One of those students, first-generation college student Daniela Rosiles, said she’s still deciding what her career path will be after she graduates from Cornell University, but that the externship gave her new insights on the opportunities that may lie ahead.

“Whatever I do with my career, I want to make sure I can somehow use my career to serve my community: Working-class Latinos,” said Rosiles, who immigrated from Mexico and moved to Delaware with her parents when she was 3 years old. The sophomore is currently majoring in industrial labor relations, and recommends the “life-transforming experience” she received through TeenSHARP to any local student.

TeenSHARP, now in its 14th year, has worked with nearly 500 Delaware and Pennsylvania teens. And once they graduate from the program, organizers want to make sure they stay on track with their professional and leadership goals, said TeenSHARP co-founder and CEO Atnre Alleyne.

“With the decisions being made by lawyers, in corporate law, criminal justice, all types of law, a diverse perspective and diverse experiences might impact the way that decision will go,” Alleyne said. “We want our students to be in a setting like this.”

He said working with Rosiles brought tears to his eyes, and that the partnership with the law firm is exactly the kind of professional pipeline those behind TeenSHARP want to see more of in Delaware.

Danielle Nowaczyk, director of attorney development at the firm, said the idea behind the program was to show the students that professional opportunities at law firms do exist in Delaware and other states, and that you don’t necessarily have to focus only on becoming a lawyer.

“The main goal of the program is to provide access to opportunities for these students as well as mentors who can help them best achieve their goals and navigate any future career paths they might want to be on,” she said, adding that mentoring is key especially for students who may be on the track to becoming first-generation college graduates.

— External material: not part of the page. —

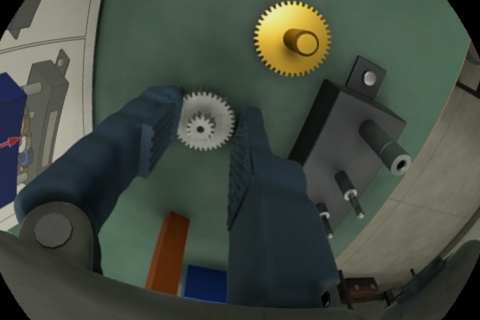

Programs like these also provide a pipeline for local students from diverse backgrounds to eventually find work in their home state.

“Even the smallest partnership can create a ripple effect in a student’s life,” Nowaczyk said. “The goal is to change the community one child at a time.”

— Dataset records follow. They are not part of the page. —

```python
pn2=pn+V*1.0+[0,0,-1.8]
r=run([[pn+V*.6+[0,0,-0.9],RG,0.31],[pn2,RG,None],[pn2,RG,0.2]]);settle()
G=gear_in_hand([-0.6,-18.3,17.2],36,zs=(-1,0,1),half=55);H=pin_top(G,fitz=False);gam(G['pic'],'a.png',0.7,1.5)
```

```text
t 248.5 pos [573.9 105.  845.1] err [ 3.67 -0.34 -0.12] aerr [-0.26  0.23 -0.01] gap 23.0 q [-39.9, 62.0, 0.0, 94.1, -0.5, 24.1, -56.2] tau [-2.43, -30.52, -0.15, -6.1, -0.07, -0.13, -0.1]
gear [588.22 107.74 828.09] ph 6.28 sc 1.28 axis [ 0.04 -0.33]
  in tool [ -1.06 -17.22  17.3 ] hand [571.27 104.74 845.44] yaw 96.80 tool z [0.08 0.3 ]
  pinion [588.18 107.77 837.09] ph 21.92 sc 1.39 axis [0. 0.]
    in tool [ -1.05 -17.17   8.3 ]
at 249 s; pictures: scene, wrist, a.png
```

Nowaczyk said the firm plans to continue the externship program with the next session slated for the fall and another in the winter. At least two students will be chosen to participate, she said.

For Rosiles, the opportunity helped her see that other first-generation college students from diverse backgrounds can also succeed in high-level positions.

“When I tell my parents about experiences that I have been blessed enough to participate in, like this externship, I can sense their joy,” the former Newark resident wrote on LinkedIn after finishing the program. “I can feel their sense of pride as they say ‘oh wooow’ and tell me to keep ‘echándole ganas’ (keep working hard).

“People have often told me that I am paving the way for others and it becomes more evident with the conversations I have with my parents,” Rosiles added. “My experiences continue to be their wildest dreams come true.”